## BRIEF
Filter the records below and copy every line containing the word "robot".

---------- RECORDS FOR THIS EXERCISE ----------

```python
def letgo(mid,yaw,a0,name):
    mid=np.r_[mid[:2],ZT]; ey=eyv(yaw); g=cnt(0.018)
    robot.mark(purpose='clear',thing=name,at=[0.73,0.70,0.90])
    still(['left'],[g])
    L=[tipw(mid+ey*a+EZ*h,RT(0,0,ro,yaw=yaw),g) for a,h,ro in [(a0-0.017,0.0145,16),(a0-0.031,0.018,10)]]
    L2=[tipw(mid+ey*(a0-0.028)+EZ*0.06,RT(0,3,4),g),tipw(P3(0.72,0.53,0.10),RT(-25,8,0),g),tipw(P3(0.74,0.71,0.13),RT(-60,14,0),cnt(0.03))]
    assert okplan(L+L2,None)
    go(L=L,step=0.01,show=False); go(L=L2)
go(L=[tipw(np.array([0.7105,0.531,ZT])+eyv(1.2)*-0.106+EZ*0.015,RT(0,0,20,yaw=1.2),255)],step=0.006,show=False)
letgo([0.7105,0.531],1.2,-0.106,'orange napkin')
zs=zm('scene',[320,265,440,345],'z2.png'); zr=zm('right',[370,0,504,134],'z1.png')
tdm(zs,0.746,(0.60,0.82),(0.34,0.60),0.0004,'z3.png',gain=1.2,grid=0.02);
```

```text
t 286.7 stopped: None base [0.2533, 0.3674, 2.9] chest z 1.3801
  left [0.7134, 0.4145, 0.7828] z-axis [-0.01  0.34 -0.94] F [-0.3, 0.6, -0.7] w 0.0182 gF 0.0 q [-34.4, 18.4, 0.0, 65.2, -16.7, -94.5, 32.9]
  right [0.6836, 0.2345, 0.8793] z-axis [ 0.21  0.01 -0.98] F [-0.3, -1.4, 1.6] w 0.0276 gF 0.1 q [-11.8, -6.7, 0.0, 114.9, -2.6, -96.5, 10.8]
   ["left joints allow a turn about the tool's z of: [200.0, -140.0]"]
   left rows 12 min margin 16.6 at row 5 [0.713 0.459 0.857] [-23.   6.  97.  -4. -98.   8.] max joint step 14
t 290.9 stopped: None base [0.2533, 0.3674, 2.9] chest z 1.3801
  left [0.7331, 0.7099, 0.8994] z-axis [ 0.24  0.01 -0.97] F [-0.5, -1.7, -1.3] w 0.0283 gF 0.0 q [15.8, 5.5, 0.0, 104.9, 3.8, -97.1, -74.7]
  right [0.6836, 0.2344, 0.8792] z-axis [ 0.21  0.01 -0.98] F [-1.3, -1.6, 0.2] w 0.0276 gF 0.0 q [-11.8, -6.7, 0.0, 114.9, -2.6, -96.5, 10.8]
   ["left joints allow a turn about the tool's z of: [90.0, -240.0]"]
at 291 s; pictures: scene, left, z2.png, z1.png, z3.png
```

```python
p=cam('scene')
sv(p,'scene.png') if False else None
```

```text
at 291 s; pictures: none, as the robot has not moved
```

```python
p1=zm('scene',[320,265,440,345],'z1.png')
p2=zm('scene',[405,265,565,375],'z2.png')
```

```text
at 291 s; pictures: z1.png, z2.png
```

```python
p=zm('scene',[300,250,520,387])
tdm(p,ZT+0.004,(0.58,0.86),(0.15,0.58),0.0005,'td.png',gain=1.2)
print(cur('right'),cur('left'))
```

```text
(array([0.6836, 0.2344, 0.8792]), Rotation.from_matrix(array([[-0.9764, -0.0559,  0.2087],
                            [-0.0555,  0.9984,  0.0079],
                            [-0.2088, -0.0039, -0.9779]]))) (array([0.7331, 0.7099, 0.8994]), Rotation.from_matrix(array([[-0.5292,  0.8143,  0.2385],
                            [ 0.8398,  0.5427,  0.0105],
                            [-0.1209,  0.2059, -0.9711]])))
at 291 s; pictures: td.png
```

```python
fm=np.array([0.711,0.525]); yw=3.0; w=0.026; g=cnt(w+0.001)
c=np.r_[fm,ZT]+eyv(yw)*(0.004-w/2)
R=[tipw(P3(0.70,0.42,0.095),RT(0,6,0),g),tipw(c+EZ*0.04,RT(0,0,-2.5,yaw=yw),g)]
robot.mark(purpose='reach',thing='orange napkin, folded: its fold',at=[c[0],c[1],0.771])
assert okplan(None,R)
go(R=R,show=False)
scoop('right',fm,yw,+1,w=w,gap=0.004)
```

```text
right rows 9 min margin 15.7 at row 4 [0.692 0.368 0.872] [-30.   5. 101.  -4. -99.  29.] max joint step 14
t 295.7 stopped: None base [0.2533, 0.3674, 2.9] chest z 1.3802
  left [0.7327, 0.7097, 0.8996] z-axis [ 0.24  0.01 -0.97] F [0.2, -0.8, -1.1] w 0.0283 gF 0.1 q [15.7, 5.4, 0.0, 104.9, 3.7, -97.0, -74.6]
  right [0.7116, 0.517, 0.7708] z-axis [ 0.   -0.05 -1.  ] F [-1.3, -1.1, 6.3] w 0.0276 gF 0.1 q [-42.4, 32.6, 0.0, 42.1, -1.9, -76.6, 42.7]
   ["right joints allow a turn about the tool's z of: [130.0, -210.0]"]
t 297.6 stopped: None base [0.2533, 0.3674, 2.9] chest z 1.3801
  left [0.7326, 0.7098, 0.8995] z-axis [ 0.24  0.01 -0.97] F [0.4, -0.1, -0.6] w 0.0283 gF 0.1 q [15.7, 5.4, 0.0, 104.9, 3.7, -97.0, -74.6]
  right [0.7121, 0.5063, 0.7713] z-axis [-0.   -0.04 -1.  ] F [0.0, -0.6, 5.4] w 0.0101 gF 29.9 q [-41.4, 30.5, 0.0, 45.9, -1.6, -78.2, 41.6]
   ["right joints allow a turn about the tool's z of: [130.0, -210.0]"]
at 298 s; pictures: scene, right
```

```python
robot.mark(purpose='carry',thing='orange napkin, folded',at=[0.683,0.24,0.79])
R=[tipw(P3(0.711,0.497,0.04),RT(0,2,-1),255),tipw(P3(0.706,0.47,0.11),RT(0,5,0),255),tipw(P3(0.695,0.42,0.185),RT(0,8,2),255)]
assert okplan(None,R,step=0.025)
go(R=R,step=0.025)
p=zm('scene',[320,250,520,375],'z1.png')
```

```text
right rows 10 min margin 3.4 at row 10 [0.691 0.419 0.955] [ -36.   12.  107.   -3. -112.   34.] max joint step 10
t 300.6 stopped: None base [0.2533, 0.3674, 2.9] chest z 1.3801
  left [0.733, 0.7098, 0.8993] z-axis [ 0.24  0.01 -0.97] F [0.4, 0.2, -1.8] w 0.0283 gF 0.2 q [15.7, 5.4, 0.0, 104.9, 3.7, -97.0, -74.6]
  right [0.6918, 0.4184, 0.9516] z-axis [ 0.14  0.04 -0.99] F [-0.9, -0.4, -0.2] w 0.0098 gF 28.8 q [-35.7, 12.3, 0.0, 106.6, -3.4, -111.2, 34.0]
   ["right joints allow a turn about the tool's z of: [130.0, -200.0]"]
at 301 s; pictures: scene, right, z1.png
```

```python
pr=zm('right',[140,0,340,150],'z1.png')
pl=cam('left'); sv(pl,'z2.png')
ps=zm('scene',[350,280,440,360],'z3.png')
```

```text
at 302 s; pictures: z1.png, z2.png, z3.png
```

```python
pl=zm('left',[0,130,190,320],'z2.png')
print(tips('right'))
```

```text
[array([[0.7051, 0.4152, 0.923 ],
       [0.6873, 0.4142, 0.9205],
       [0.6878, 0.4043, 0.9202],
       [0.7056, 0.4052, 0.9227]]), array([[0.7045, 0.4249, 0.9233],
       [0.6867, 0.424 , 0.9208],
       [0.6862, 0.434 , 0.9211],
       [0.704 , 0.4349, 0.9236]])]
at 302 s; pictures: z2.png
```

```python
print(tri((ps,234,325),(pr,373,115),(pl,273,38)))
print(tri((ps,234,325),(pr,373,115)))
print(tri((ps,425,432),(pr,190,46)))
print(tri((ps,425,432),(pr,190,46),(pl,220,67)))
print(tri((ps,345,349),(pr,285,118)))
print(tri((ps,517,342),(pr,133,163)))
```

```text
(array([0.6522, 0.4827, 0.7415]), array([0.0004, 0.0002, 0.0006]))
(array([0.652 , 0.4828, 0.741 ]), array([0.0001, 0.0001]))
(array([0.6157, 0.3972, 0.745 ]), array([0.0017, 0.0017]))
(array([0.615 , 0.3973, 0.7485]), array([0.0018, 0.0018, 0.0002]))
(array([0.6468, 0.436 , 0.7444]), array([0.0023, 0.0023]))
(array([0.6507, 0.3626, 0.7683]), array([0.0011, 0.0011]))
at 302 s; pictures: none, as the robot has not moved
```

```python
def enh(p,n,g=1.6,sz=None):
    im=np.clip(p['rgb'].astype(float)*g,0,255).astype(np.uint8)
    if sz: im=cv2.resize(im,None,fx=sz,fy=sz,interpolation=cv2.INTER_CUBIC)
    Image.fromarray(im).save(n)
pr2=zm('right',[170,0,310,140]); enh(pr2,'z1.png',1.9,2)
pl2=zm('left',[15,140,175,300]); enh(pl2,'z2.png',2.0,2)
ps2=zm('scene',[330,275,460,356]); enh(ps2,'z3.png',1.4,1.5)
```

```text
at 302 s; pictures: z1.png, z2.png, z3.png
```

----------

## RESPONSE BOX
    robot.mark(purpose='clear',thing=name,at=[0.73,0.70,0.90])
at 291 s; pictures: none, as the robot has not moved
robot.mark(purpose='reach',thing='orange napkin, folded: its fold',at=[c[0],c[1],0.771])
robot.mark(purpose='carry',thing='orange napkin, folded',at=[0.683,0.24,0.79])
at 302 s; pictures: none, as the robot has not moved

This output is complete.